Fire resistant requirements: I'm one of the few people I know that has actually built a new house on raw land in the Santa Cruz Mountains in the last 10 years. It took me nearly 3 years for permits alone for an 1100 sq ft single story SFH built on flat ground near a public highway. This type of timeframe dissuades most people from new construction here. This is on purpose: it's what the county and people in the county want.

The actual Wildland Urban Interface (WUI) building codes are very straightforward and increase the cost of construction by only about 10 percent. Class A shingles, Type X gypsum underlayment everywhere, approved fire resistant siding, fire+ember/resistant vents, tempered fire resistant windows/shutters, indoor sprinkler system, vegetation clearance everywhere. It was all required (and inspected) for me to legally move in.

None of my neighbors in their 1930s/1940s homes are remotely as fire ready. Remotely. Lots of the homes that burned in the CZU fires were pretty distant from the fire line. All it took was floating embers setting shrubs on fire, and those shrubs burning and getting embers sucked into a vent, and many a house became a tinderbox.

Yet my neighbors can sell their homes -- and there is a decent amount of home sales up here still -- and not have to upgrade a single thing.

Since wildfires don't care about whether a house has been standing 1 year or 100 years, this is obviously driven by politics and not fire safety.

There was a state law passed in 2021 that mandated that any home located in a State Responsibility Area Fire Severity Zone of High or Very High get a fire safety inspection and approval (for vegetation clearance) before an existing home sale. Updated 2022 CalFire maps have classified a good amount of homes in the Santa Cruz Mountains as High or Very High, so the updated maps becoming legally binding will be a good first start.

But it's a small start.

1 comments

> I'm one of the few people I know that has actually built a new house on raw land in the Santa Cruz Mountains in the last 10 years. It took me nearly 3 years for permits alone for an 1100 sq ft single story SFH built on flat ground near a public highway.

How much did this set you back? I assume you're still living there? How have the fire seasons affected your insurance and sense of the area's longer-term viability? (I'm not in CA, but the redwoods have been stuck in my head for a while now. I've spent a lot of time daydreaming about moving to a few places including SLV.)
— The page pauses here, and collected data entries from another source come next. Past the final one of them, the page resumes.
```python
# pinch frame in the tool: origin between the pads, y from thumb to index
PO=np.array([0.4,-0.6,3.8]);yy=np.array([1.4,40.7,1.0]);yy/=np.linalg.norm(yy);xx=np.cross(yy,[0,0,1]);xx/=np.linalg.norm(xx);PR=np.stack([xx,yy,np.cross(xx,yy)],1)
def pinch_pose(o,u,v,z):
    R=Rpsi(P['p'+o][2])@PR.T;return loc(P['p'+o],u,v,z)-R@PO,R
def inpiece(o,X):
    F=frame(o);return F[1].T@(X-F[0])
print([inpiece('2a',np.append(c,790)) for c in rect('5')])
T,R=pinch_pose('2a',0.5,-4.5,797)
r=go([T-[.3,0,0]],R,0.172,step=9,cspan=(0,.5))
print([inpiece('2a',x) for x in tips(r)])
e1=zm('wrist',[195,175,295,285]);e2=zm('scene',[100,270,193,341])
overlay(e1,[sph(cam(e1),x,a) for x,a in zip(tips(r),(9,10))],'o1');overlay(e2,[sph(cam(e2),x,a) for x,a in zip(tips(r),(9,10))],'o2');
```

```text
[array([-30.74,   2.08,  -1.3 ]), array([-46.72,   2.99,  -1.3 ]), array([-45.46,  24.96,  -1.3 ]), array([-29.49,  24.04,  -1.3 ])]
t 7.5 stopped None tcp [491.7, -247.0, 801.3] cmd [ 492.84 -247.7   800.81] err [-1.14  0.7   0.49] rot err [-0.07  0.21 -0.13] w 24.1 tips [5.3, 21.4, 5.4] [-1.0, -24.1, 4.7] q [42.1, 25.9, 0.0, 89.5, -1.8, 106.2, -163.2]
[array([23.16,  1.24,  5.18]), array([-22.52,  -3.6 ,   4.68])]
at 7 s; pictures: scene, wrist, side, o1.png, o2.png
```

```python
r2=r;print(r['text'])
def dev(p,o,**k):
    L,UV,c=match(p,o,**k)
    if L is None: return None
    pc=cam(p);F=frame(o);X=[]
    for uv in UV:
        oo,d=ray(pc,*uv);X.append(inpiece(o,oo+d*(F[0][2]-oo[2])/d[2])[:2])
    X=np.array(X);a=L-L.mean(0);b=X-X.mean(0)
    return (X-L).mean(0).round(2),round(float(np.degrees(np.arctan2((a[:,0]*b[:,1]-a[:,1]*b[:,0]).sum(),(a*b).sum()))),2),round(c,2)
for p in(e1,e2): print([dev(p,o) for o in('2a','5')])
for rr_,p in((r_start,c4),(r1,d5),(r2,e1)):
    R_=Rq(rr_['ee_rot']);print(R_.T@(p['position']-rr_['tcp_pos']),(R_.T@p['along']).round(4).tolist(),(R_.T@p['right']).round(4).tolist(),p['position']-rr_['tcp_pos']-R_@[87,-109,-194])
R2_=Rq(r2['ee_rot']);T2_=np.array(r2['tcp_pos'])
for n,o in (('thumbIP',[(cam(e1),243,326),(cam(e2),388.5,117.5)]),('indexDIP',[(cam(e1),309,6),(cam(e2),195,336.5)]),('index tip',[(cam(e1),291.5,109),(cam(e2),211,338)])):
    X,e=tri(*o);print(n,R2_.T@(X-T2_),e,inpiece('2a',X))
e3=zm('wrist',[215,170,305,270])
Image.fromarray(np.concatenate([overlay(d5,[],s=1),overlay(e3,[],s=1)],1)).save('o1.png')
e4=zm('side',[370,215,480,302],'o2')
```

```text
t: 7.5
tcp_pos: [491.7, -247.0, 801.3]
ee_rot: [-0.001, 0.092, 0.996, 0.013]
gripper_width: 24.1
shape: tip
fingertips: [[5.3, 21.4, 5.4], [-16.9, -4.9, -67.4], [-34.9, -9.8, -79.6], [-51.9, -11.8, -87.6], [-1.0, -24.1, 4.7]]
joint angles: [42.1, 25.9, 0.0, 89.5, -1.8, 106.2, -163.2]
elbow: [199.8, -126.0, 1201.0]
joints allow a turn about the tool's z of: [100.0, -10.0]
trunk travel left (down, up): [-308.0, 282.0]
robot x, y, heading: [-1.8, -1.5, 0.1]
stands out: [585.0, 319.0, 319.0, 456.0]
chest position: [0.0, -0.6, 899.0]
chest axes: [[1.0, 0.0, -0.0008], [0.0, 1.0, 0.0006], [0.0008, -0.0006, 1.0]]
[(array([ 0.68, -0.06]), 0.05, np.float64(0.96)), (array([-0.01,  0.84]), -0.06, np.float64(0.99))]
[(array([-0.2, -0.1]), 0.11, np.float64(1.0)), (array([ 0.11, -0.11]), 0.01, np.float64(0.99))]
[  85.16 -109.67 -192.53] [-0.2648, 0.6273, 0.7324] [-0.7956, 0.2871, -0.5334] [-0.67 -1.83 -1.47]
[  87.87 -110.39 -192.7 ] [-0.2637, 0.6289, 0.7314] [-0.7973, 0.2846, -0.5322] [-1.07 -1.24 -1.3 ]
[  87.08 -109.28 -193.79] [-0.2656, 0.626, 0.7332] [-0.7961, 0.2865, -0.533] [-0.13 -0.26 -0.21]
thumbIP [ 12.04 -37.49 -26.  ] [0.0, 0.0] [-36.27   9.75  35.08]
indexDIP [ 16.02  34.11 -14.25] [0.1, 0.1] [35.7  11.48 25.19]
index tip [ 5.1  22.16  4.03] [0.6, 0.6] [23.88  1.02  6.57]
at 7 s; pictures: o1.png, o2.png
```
It was over $750K. No garage. No frills. Just a 1100 sq ft rectangle on 2 acres. It's cheaper than Cupertino. Insurance is ~4K per year.

Some of the homes in my neighborhood (much older but roughly the same size) have gone for $700K-$800K recently, so new construction isn't much different in cost either way.

It just takes years to build.

I'm a software developer, and many familiar with Silicon Valley home prices will look at the SC Mountains and see immediate 50% or more reductions in house prices and just think they have discovered a real life cheat code to home ownership in coastal California.

It helps to like rain, yard work and chain sawing up large trees that fall after strong windstorms, doing one's own home/car repairs, and have a generator for the weeks long power outages. This isn't the type of area where contractors are thick on the ground and ready to work at a moment's notice. All of my neighbors do their own repairs. Public road closures after winter storms are common.

So the price differences between Silicon Valley and the SC Mountains reflect a lot more than just distance from one's favorite amenities.

I'm not being snarky, btw: I love it here.

Everything is a calculated risk and some people are just going to stay no matter what. Including me. And 3 of my neighbors who do their own work -- one remodeled his own house personally, where I used subcontractors to build mine -- work in the tech industry themselves. So the area does attract new residents.

It just takes more work than an average urban/suburban homeowner may expect or be used to.

With that said, in lots of the San Lorenzo Valley (like Felton) or adjacent areas like Scotts Valley one can have a pretty comfy small town living and still feel like one is in the redwoods.